Snippets of it yes.
So in fact the answer is no, you don't know what went off.
We are talking about different people now with different ideas and goals and ambitions. You can't brand them (Hyperion) with the 'crap' that went off over the past 10 years. A.Inc no longer has anything to do with Amiga, Hyperion do, Hyperion are the ones taking the OS positively forward step by step.
No sir, I'm not talking about different people. And if you knew your history you would understand that.
It maybe a hobbyist market right now, but it certainly doesn't have to be this way forever.
I've tried to be gentle about this but it's clearly not sinking in. Right here we go:
Amiga, in all its flavours is currently and will forever be a hobbyist market. The desktop market is saturated, mature and there isn't either the resources or money required to make even a dent into it. It's sewn up.
Yes you are right this is probably the final chance for the Amiga,
I didn't say that. I said and I quote: "They are relics. Their one and only shot of making a viable niche for themselves as anything other than a hobby
ended a decade ago."
Emphasis mine. The Amiga is a hobby machine. Get used to it.
But regardless the world is still a place of opportunities, it can't be just PC and Apple forever - every industry has to have competition or there is stagnation and no innovation.
It's called open source. You might want to look into it. Software is more and more becoming a commodity as the market matures.
Hardware too has long since gotten to the stage where outside of ultra high end gaming, it's "good enough". Right now the current market is pushing toward lifestyle PCs along the same lines as the iMac. Sure there are still big box systems out there, but smaller boxes with enough power are becoming more and more commonplace and laptops are now selling faster than both combined because put simply: People don't want to have hulking great towers in their homes if they don't need to.
Regular people will look at a Windows box and Mac and even once in a blue moon a Linux box and compare them for their needs. If PC World for instance started selling X1000's tomorrow at £1500, with a fully ported and optimised OS4 running on it, how well would it compare to either of those three in reality?

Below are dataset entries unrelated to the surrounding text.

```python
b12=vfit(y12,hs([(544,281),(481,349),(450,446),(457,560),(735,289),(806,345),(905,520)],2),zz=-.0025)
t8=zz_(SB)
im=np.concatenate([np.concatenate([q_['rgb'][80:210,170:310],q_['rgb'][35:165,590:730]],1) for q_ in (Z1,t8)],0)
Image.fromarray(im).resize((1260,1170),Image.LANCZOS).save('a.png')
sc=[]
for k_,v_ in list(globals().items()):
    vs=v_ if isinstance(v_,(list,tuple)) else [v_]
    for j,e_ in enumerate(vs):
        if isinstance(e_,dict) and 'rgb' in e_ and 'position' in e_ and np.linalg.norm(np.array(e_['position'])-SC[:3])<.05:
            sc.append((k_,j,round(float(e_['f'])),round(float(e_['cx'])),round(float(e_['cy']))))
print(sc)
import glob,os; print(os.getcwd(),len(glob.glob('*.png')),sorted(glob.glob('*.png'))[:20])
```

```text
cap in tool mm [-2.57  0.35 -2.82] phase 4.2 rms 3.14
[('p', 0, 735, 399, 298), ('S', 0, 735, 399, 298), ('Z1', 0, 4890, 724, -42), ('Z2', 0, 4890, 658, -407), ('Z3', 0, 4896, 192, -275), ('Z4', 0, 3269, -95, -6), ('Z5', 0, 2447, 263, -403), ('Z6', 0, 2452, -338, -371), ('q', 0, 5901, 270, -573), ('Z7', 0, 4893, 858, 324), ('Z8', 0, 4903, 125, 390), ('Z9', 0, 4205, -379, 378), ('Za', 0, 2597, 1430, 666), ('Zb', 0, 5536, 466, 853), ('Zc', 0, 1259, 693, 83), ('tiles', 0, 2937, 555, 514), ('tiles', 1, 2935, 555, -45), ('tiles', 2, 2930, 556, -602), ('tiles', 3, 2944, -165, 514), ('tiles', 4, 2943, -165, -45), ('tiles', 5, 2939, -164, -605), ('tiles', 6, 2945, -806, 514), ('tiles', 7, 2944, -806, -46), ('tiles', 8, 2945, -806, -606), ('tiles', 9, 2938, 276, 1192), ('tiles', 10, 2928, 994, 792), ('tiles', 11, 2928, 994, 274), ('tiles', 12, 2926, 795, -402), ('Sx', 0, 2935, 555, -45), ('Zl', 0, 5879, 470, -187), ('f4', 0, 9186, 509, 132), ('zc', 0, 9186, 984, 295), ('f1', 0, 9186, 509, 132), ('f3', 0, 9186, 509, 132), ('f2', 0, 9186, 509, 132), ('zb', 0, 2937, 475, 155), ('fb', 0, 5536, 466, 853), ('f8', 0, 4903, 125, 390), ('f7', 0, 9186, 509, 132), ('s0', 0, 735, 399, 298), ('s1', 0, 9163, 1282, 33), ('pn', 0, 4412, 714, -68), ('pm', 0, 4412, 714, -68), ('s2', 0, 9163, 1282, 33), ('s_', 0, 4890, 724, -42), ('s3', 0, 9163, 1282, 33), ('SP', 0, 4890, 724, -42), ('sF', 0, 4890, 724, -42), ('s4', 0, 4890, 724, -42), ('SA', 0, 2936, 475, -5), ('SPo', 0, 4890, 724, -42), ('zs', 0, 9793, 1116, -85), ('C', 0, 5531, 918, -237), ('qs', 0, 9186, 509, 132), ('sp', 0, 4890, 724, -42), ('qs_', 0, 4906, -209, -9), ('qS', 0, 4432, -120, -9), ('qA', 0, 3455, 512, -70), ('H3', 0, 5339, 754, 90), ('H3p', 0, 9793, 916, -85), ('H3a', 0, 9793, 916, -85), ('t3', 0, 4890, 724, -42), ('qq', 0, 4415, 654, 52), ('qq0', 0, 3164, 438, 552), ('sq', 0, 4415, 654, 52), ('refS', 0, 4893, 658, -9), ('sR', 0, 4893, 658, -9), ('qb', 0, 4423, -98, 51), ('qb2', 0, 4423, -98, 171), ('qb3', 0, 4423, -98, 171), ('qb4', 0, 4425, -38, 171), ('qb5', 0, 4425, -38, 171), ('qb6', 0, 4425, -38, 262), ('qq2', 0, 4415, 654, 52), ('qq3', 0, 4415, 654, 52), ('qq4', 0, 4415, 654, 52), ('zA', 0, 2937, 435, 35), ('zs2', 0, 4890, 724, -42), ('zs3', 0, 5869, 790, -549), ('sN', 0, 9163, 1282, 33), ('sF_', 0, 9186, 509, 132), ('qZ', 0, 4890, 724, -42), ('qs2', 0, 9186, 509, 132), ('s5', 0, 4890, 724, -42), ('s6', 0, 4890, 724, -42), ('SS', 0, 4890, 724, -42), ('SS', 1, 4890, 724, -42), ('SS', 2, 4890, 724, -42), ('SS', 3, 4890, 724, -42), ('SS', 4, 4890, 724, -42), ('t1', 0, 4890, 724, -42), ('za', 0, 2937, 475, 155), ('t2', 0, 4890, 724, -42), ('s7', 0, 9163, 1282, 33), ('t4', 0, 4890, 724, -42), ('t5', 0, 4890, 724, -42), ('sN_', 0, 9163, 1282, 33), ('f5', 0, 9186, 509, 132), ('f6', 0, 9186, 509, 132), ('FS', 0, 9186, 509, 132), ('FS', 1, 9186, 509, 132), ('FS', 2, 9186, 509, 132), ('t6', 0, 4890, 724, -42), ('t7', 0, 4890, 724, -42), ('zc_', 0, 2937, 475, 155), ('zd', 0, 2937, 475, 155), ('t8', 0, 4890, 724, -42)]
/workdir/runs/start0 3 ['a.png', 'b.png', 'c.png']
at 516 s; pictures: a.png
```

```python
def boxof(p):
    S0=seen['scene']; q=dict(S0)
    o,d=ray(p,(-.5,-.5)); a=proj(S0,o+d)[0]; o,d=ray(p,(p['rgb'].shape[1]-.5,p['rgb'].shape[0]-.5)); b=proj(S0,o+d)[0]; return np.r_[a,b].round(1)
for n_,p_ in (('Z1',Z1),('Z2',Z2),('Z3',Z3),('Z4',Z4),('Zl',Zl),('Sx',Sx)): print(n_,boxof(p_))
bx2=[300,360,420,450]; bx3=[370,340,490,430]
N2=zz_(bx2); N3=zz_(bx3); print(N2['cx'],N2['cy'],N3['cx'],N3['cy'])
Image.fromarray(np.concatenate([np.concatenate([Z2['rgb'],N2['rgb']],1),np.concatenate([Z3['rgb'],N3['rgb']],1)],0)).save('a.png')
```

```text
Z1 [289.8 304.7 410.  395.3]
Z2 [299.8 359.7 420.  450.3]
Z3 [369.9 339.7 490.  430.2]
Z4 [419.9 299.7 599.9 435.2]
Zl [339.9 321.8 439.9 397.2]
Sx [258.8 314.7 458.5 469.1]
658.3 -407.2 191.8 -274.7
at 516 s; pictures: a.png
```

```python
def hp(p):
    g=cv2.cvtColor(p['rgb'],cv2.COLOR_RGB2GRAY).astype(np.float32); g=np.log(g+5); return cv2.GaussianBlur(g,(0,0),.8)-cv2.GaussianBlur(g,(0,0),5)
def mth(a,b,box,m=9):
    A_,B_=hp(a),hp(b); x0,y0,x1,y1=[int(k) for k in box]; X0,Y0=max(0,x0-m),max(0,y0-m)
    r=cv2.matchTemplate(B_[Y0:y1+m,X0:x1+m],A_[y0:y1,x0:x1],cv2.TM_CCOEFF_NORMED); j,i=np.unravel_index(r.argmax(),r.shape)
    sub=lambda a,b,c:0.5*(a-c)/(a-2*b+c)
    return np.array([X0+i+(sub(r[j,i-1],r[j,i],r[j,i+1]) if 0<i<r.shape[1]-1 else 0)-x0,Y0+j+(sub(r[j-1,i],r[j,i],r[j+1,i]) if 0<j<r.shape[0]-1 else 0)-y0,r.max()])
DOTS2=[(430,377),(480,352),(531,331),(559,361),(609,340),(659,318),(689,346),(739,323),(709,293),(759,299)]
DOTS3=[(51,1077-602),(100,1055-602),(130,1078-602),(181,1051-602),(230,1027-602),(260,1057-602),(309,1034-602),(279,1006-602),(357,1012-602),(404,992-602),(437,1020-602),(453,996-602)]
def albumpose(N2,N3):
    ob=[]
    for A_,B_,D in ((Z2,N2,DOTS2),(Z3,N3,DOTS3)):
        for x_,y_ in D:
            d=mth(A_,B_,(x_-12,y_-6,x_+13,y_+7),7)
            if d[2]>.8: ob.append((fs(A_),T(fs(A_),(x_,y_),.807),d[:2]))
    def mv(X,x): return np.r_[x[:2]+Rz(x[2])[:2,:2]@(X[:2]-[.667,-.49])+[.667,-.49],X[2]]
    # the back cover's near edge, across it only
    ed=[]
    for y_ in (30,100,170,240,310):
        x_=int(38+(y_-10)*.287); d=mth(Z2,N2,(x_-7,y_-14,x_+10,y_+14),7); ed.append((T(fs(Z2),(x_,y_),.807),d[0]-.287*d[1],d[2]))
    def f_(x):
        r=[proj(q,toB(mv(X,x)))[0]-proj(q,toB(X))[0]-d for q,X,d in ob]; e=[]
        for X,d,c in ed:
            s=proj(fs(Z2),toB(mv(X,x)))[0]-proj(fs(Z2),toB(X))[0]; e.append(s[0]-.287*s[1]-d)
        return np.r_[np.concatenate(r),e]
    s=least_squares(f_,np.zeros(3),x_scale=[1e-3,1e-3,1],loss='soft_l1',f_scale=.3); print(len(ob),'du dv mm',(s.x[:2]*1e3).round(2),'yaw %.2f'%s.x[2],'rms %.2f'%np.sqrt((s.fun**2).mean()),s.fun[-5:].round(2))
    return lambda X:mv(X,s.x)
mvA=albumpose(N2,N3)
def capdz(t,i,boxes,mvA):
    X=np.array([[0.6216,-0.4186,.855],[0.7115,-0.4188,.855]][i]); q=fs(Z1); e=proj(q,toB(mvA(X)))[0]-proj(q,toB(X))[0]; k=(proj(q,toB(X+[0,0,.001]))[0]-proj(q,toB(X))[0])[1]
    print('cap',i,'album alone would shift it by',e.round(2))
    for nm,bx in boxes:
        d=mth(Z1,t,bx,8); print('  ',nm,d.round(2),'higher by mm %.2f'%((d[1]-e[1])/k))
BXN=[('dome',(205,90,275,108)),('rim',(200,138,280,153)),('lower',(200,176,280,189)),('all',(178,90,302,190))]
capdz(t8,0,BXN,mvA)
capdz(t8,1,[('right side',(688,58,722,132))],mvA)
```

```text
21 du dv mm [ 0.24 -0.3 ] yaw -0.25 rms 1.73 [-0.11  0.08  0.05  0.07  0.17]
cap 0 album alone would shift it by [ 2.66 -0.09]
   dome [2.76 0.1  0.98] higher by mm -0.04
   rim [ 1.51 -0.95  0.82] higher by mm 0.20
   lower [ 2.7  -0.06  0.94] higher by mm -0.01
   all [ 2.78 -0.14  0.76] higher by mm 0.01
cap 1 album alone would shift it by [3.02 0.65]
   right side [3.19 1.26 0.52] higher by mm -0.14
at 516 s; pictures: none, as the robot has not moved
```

Answers on the back of a postcard to the usual address.
With the right management team in place and dedication there is nothing at all stopping them from taking a bigger chunk.
Except being 20 years behind the times, on a dead end cpu architecture (for desktop use),costing about x10 what a comparable box offers outside of this market does, having a tiny fraction of the developers for even just the Linux kernel and zero investment. But beyond that, sure, every chance in the world.